For ASEAN, the task at hand is to translate these commitments into concrete actions including through the development of a post-pandemic recovery plan, as called for by leaders at the Special ASEAN Summit on COVID-19 on April 14. Such plans will need to address the steps needed to reopen the economy and society, recover from both the health and economic crises and work toward long-term resilience and competitiveness.
The early stages of reopening would be critical. Information sharing and coordination is imperative to ensure that efforts to resume economic and social activities are coordinated with health and safety protocols in place. This is also where regional coordination can add value given the level of integration in ASEAN and the possibility to better coordinate on border management, such as gradual easing to allow movement of people.
For the recovery stage, those hardest hit may need extra help, such as micro, small and medium enterprises, workers who have lost their jobs and those in the most affected sectors such as travel, tourism and hospitality.
On the demand side, it is important to restore business and consumer confidence as swiftly as possible.
The need for broad stimulus measures will continue, and this may be more difficult for economies with limited fiscal space.
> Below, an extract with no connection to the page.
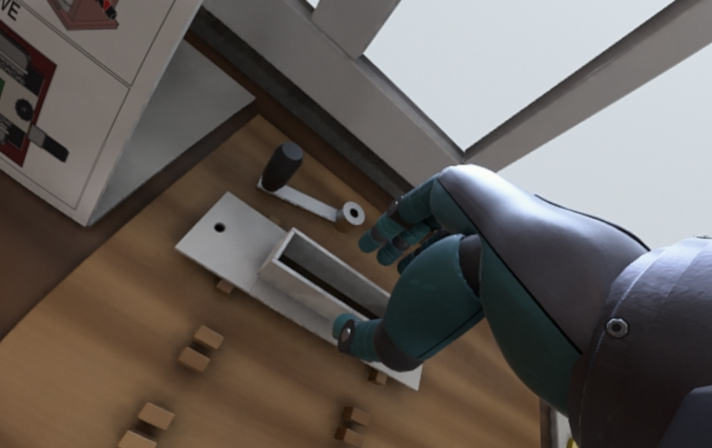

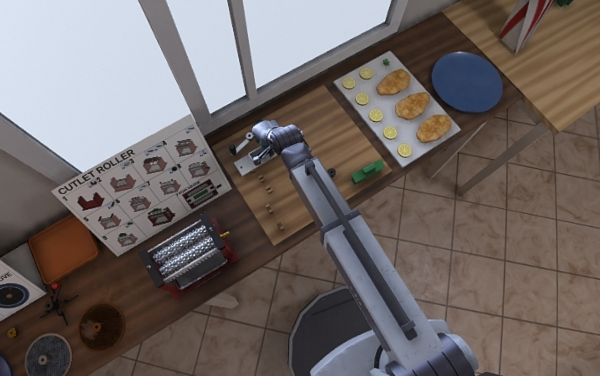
To this end, support from multilateral and regional development banks, as well as domestic financial institutions to ensure liquidity in the financial markets, will help shoulder the burden.
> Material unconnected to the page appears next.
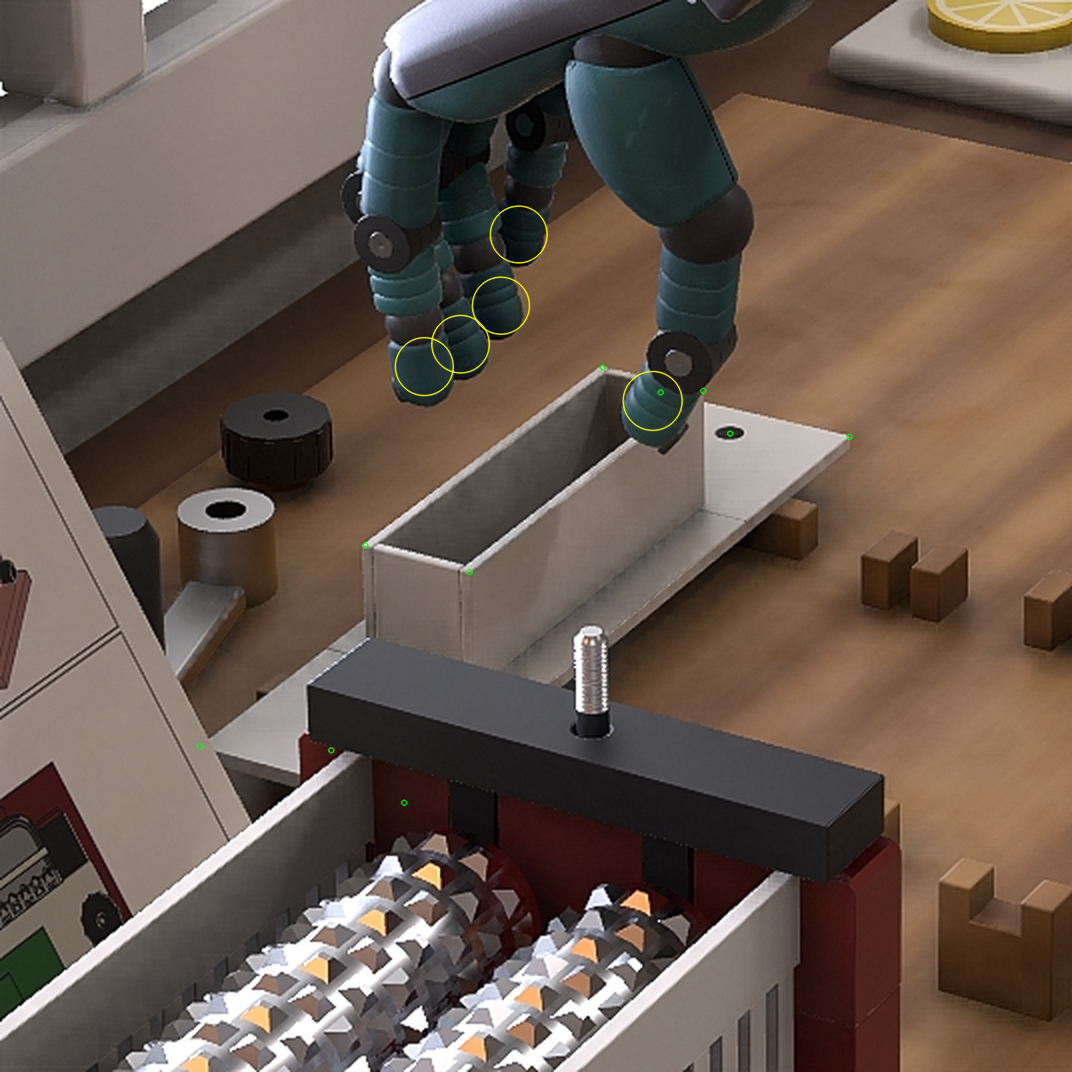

Over the longer term, much work will need to be done on strengthening the health systems, social protection and insurance, digital infrastructure — both hard and soft, and a rethinking of how we have valued our essential sectors and workers thus far.
As a consequence of physical and social distancing, the pandemic has, in turn, accelerated the adoption of technologies into all aspects of our lives, offsetting — at least partially — the productivity loss from travel and movement restrictions.
Digital technologies will continue to play an important role in the recovery process and beyond. Nevertheless, we have seen that digital technologies can augment but not replace human and social interactions. The continuing use of digital technologies further underscores the urgency to address the digital divide across and within ASEAN member states, in terms of infrastructure, skills, or rules and regulations. At the same time, this raises the imperative of addressing the concerns of data owners and technology users over privacy, security and ethics.
In sum, the pandemic has brought two things into realization. First, that effectiveness shall not be pursued at the expense of resilience and sustainability. Second, in an interconnected world, a global crisis requires global cooperation.
Tackling the pandemic and its socioeconomic impact demands solidarity and action at all levels. The global and regional community will need to work together; and not just governments, but also the private sector, research communities and civil societies.
This is the time to strengthen multilateral cooperation by proactively working on the necessary reform and leveraging global expertise and mechanisms as appropriate in the recovery efforts while placing our people and their well-being at the core. To this, ASEAN has much to offer.